Machine learning approach to study quantum phases of a frustrated one dimensional spin-1/2 system

Abstract

Frustration driven quantum fluctuation leads to many exotic phases in the ground state and study of these quantum phase transitions is one of the most challenging areas of research in condensed matter physics. Here, a frustrated Heisenberg J1-J2 model of spin-1/2 chain with nearest exchange interaction J1 and next nearest exchange interaction J2 is studied using the principal component analysis (PCA) which is an unsupervised machine learning technique. In this method most probable spin configurations (MPSC) of ground-state (GS) and first excited state (FES) for different J2/J1 are used as the input in PCA to construct the co-variance matrix.
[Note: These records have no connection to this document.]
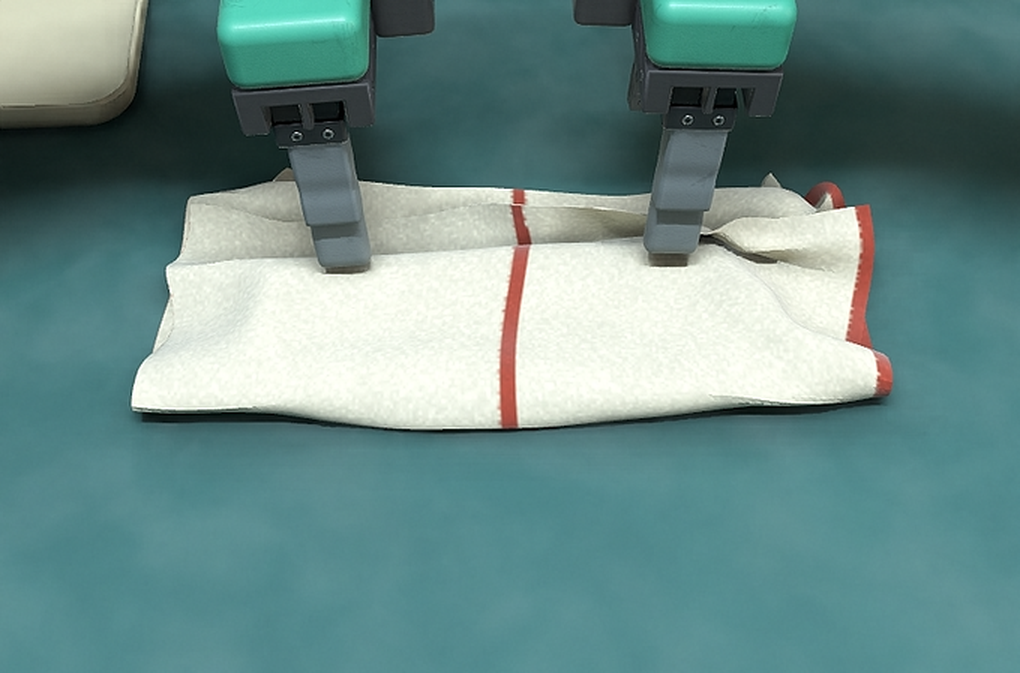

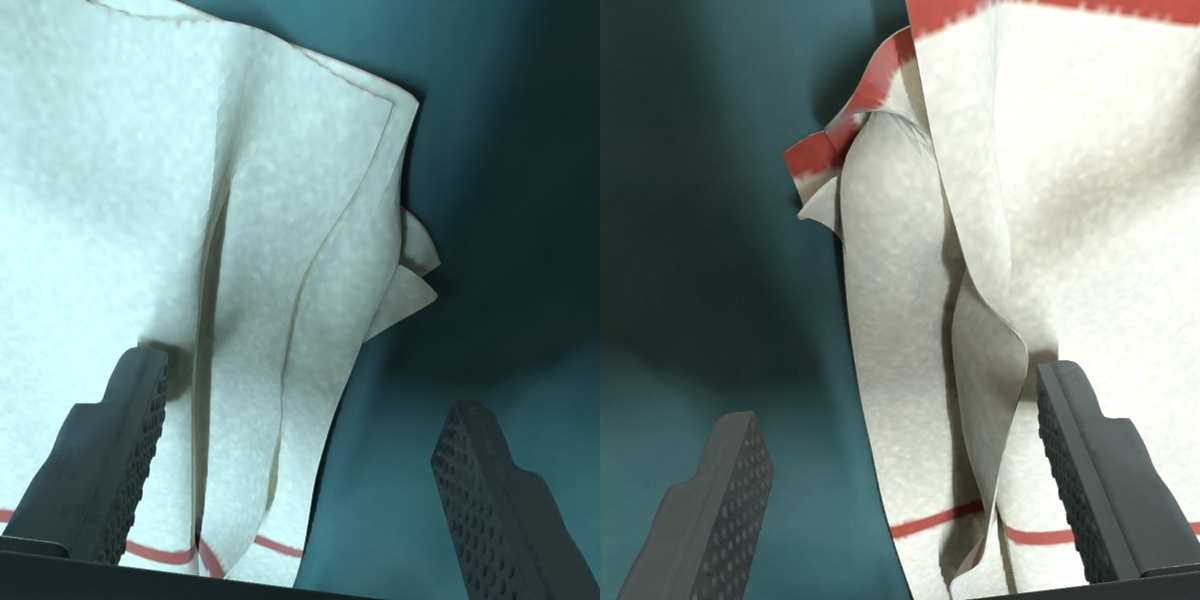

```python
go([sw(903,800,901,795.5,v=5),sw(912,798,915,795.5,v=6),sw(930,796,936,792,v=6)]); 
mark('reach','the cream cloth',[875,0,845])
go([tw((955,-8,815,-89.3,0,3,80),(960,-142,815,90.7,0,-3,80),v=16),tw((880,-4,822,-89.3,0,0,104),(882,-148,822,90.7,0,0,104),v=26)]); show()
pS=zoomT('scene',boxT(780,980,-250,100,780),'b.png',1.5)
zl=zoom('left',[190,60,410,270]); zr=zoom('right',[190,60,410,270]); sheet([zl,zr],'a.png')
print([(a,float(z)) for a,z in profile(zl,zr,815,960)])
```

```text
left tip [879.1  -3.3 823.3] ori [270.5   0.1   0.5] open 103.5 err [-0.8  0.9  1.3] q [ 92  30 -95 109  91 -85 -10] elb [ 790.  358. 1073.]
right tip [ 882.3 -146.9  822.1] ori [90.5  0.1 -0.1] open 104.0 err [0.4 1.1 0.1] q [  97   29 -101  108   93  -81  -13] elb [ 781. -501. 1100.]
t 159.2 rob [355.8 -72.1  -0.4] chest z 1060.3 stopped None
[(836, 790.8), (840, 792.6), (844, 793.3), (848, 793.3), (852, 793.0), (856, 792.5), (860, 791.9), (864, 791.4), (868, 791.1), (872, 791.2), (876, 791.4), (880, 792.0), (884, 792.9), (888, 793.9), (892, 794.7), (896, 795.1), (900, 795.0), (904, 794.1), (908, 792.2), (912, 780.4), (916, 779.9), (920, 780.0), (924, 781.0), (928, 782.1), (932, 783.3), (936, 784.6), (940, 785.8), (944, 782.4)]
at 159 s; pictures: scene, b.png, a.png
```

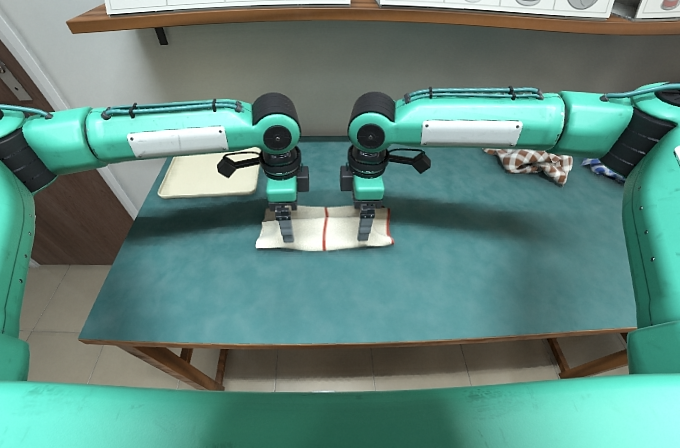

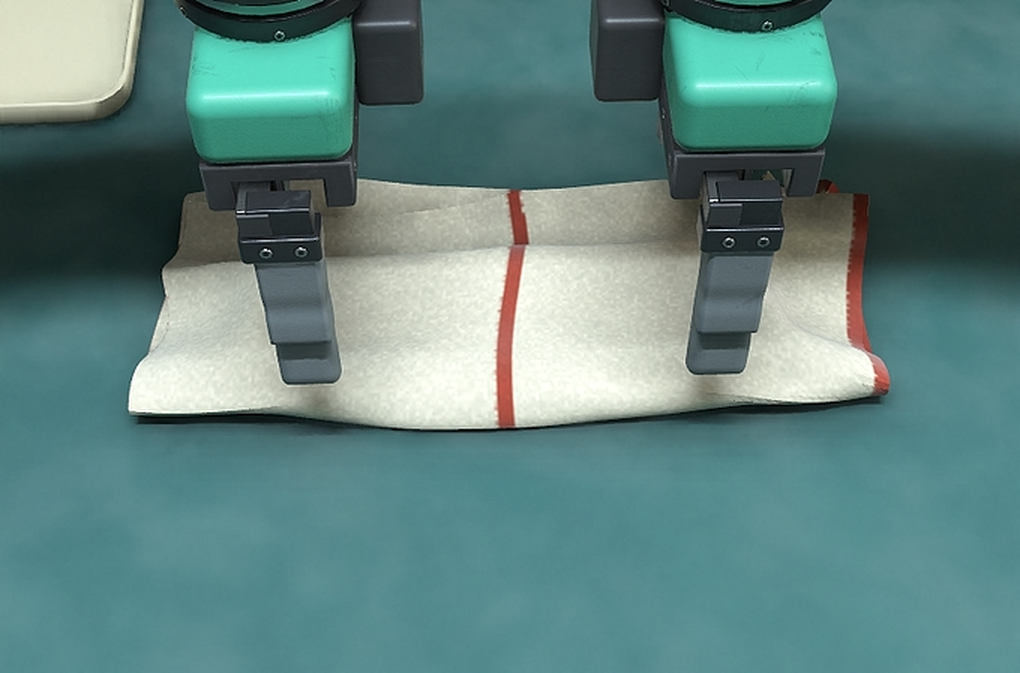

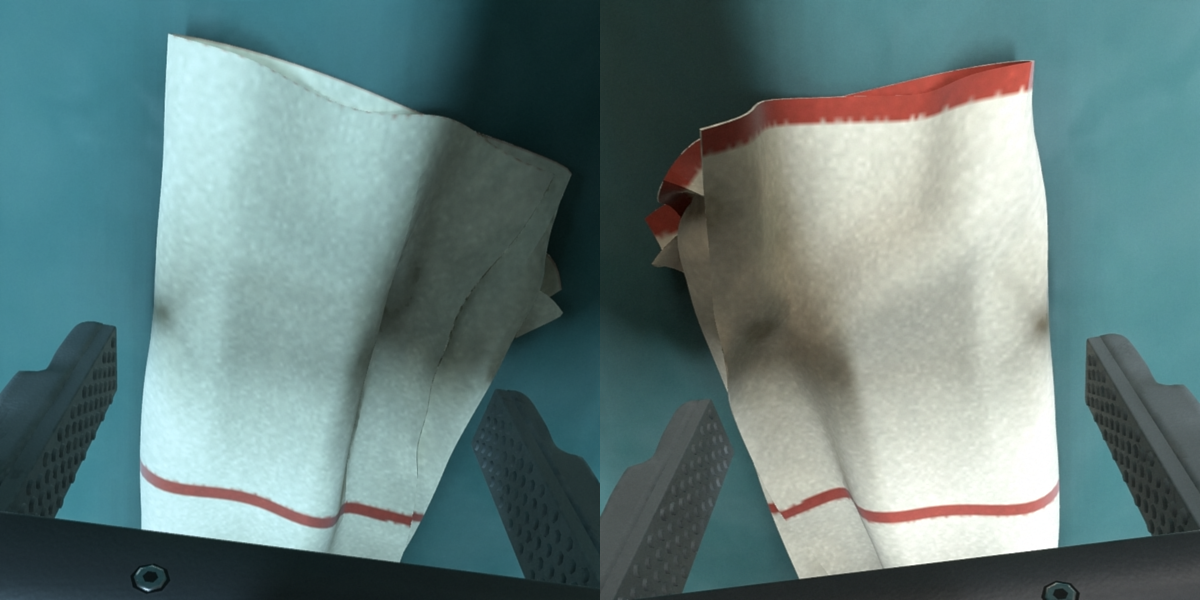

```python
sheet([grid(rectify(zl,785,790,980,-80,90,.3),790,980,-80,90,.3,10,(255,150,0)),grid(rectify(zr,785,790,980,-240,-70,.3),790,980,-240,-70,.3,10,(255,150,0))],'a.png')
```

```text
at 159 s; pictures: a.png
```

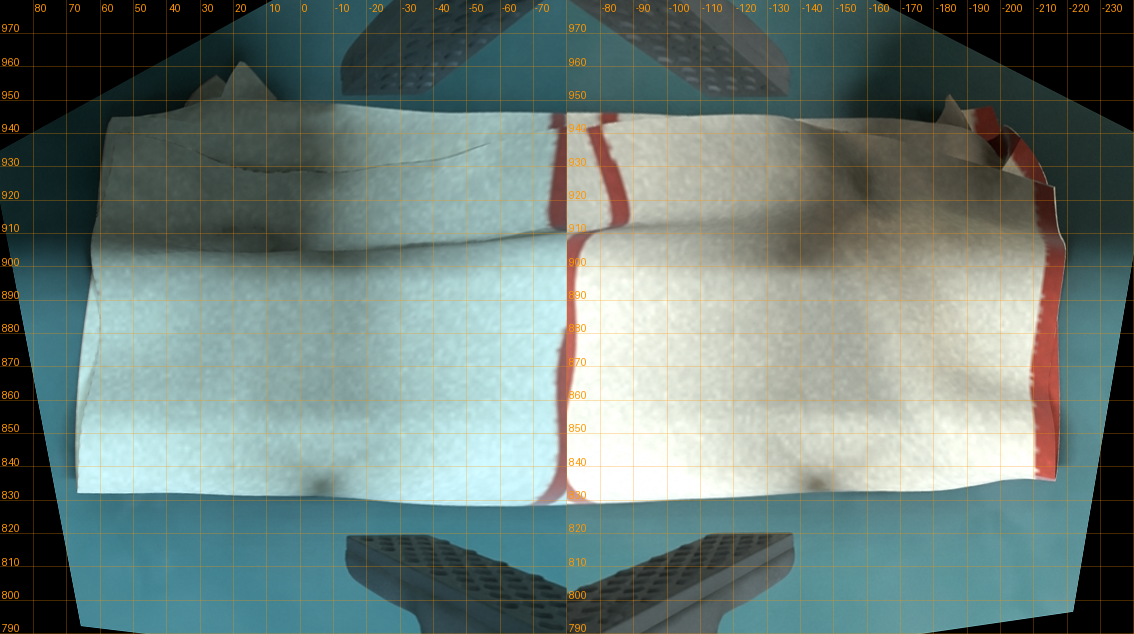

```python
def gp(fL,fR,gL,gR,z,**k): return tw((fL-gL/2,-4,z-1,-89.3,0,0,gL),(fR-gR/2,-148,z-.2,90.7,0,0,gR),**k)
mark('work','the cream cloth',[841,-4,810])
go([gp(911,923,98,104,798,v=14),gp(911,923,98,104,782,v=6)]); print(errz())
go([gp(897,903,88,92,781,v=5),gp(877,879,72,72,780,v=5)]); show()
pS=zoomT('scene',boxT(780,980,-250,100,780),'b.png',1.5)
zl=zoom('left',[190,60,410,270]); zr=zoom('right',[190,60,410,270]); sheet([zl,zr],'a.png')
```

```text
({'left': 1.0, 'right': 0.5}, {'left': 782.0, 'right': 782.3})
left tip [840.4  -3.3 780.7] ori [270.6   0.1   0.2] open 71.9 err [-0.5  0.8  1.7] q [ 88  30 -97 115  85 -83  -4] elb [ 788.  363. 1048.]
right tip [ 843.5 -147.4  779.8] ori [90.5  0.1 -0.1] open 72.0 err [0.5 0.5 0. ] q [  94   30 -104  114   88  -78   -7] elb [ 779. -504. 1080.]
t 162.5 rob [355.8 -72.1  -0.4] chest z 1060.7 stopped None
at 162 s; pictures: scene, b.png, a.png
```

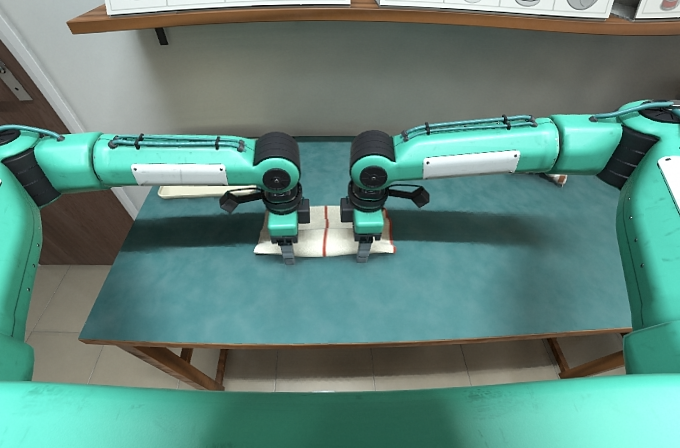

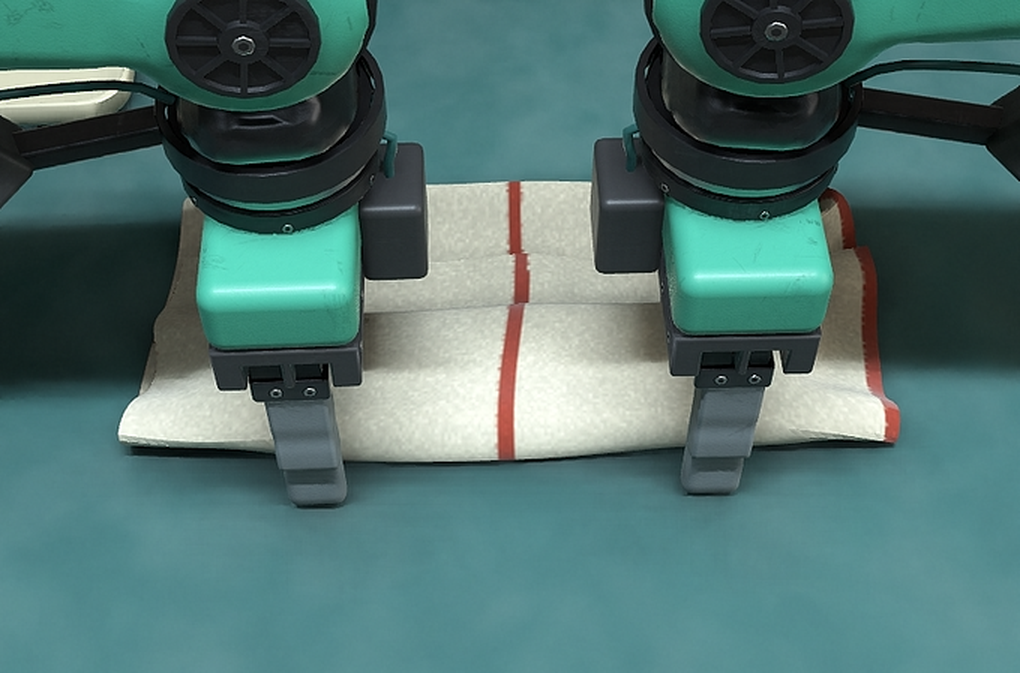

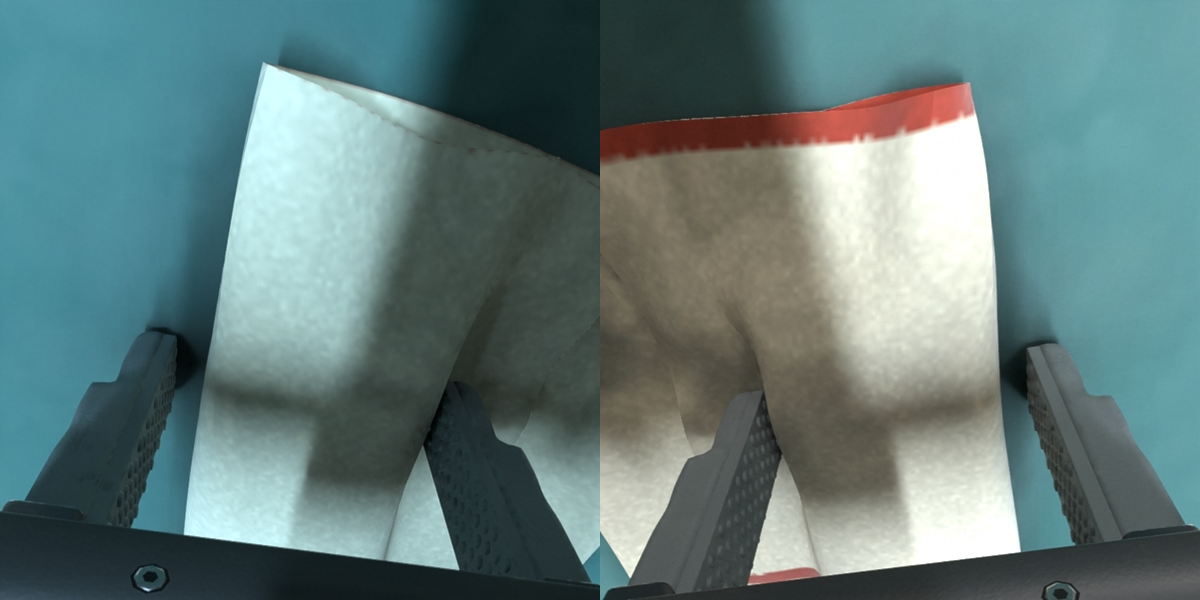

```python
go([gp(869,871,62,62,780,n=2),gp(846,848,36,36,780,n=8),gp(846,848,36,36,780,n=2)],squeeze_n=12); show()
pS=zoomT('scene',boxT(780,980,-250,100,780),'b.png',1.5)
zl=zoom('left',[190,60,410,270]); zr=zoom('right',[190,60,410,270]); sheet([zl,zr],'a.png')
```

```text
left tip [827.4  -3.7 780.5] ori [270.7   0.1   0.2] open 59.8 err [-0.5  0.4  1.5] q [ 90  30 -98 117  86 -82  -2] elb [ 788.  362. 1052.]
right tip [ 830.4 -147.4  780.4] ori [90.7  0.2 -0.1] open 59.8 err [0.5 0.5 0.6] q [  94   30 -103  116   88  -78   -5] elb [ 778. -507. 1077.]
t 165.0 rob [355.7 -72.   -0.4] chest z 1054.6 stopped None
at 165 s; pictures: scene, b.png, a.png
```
The `quantified principal component' of the largest eigenvalue of co-variance matrix p1(J2/J1) is calculated and it is shown that the nature and variation of p1(J2/J1) can accurately predict the phase transitions and degeneracies in the GS. The p1(J2/J1) calculated from the MPSC of GS can only exhibit the signature of degeneracies in the GS, whereas, p1(J2/J1) calculated from MPSC of FES captures the gapless spin liquid (GSL)-dimer phase transition as well as all the degeneracies of the model system. We show that jump in p1(J2/J1) of FES at J2/J1 ≈ 0.241, indicates the GSL-dimer phase transition, whereas its kinks give the signature of the GS degeneracies. The scatter plot of first two principal components of FES shows distinct band formation for different phases.